Arab blather about being the original inhabitants is the same nonsense heard from activists among Native Americans and Afrikaners. People have moved here, there, and elsewhere since the beginning. Claiming to be descended from the first is a lot easier than proving it.
Friday mornings I sometimes arrive early at the coffee house where I buy the weekend paper.The Arab manager asks me to light the oven. A Jew must do that so he can bake pastries that qualify as kosher. He calls me Rabbi. I insist that I am only an oven lighter.
In the course of a long career that included association with two national armies and numerous government agencies in several countries, I’ve often expressed criticism, but generally perceived that officials choose reasonable courses of action. Senior professionals in military or civilian functions are better informed than politicians, and senior politicians in decent governments tend to rely on professionals for advice. Professionals exercise an informal veto on politicians. Sometimes they simply do not implement what the pols enact.
What I see here is an acceptable mixture of tough response to aggression, along with a degree of moderation meant to keep the doors open to the majority of our neighbors, who we call our cousins, given our mutual roots. The police have already removed the barriers and relaxed patrols alongside one Arab neighborhood where residents have not been involved in the present uptick.
Mahmoud Abbas and King Abdullah are playing their own difficult games. Abbas is cleaving publicly to a host of demands prior to meeting with Netanyahu. They include a prisoner release, a greater measure of Muslim control over the Temple Mount, and an acceptance of the 1967 boundaries as the starting point for negotiations.
He won’t get any of that.
Reports are that he is urging his party colleagues to calm things, and not to escalate by demonstrative visits to the Temple Mount.

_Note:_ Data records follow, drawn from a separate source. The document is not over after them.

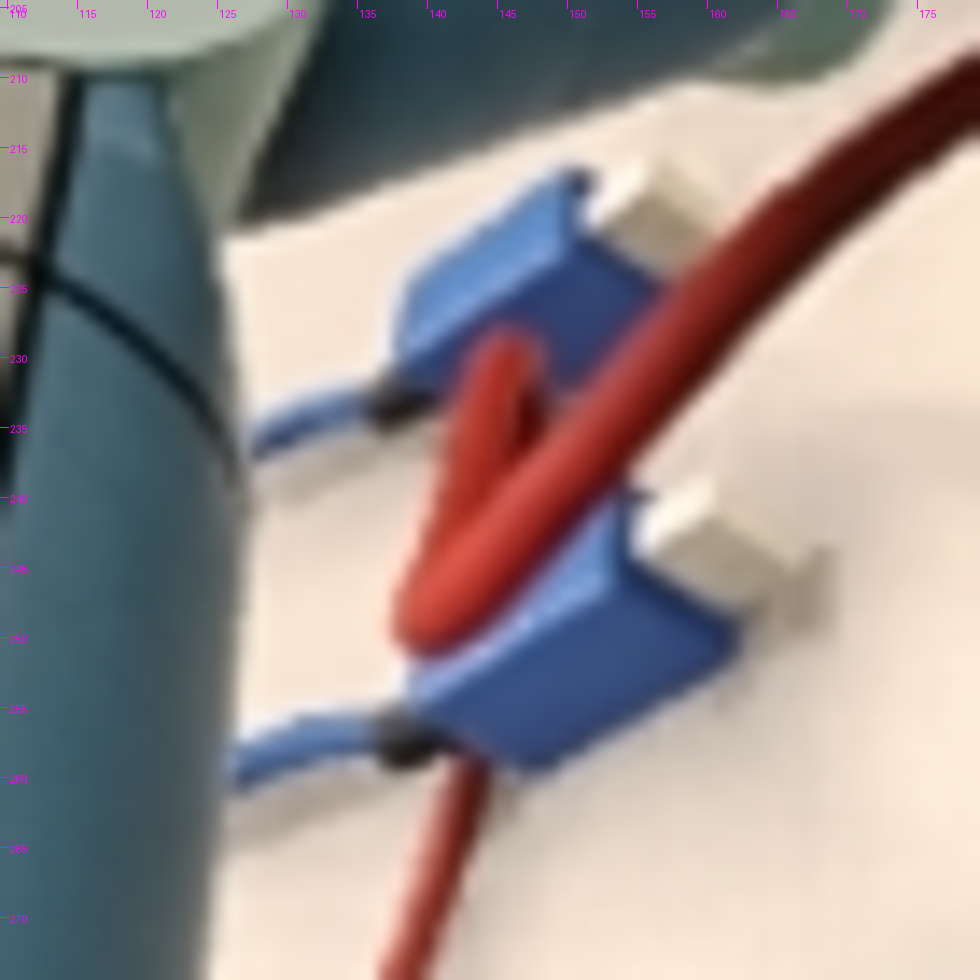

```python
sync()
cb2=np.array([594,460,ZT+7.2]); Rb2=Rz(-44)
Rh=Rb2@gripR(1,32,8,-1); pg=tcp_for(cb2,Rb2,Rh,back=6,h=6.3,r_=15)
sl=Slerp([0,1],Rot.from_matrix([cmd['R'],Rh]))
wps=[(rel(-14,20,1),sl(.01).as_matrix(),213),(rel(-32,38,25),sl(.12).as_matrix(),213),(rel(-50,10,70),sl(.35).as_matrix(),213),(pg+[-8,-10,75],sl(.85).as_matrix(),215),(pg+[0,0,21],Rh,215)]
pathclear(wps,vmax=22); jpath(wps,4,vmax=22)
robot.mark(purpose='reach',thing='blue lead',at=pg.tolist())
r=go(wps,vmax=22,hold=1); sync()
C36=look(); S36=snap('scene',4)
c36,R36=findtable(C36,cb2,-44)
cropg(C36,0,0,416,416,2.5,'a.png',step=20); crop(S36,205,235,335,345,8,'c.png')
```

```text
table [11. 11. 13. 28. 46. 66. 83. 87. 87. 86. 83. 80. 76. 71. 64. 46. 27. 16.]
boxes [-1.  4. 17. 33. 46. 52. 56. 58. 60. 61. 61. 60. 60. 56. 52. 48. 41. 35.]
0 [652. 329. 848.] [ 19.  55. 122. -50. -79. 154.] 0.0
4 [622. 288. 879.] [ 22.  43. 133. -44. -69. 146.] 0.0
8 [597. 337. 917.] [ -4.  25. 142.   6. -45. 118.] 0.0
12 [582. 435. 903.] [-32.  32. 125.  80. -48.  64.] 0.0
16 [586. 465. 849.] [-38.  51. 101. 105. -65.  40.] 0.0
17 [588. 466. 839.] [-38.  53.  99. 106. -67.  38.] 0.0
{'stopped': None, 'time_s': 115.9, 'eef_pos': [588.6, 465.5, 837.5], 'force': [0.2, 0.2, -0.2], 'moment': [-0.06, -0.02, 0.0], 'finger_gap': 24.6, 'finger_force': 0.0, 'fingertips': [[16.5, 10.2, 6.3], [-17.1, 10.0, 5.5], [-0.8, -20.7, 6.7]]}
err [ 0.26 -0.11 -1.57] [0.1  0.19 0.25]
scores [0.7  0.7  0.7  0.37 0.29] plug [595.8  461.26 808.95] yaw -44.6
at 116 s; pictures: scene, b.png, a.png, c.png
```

Abdullah is waffling between urging quiet on the Palestinians, and rejecting proposals to meet with Abbas and Netanyahu in Amman. Commentators indicate that he shouldn’t arrange a meeting likely to fail, in part to avoid increasing tensions with his own restive population, two-thirds of which is Palestinian.
Bibi has contributed to tensions by frequent accusations in public about Abbas’ incitements. Bibi’s comments are  offensive as well as accurate. The Prime Minister isn’t getting high marks for his statement about the Mufti and the Holocaust.

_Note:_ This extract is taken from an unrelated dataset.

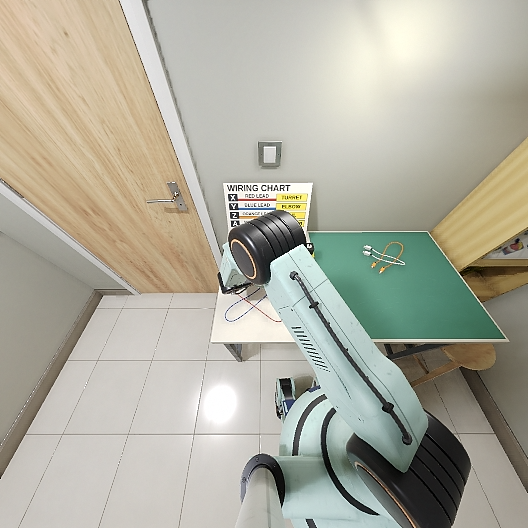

Bibi has been characteristically moderate in action. His critics to the right say timid.
News Saturday night is that John Kerry is claiming success, and giving credit to Abdullah for the creative idea to put cameras on the Temple Mount. There have been cameras there for years. There might come to be more. It’s not easy knowing the true details when various actors are each playing to their own crowd.
Abdullah is reported to have told Abbas to cool things, but not many Palestinians listen to Abbas or his cadre. Hamas is threatening to explode any cooling off with violence. Israel is pondering a call up of reserves if conditions warrant it.

Wish us well, but don’t exaggerate your concerns. This is an exciting as well as a meaningful place. Boredom is not one of the problems associated with advancing age.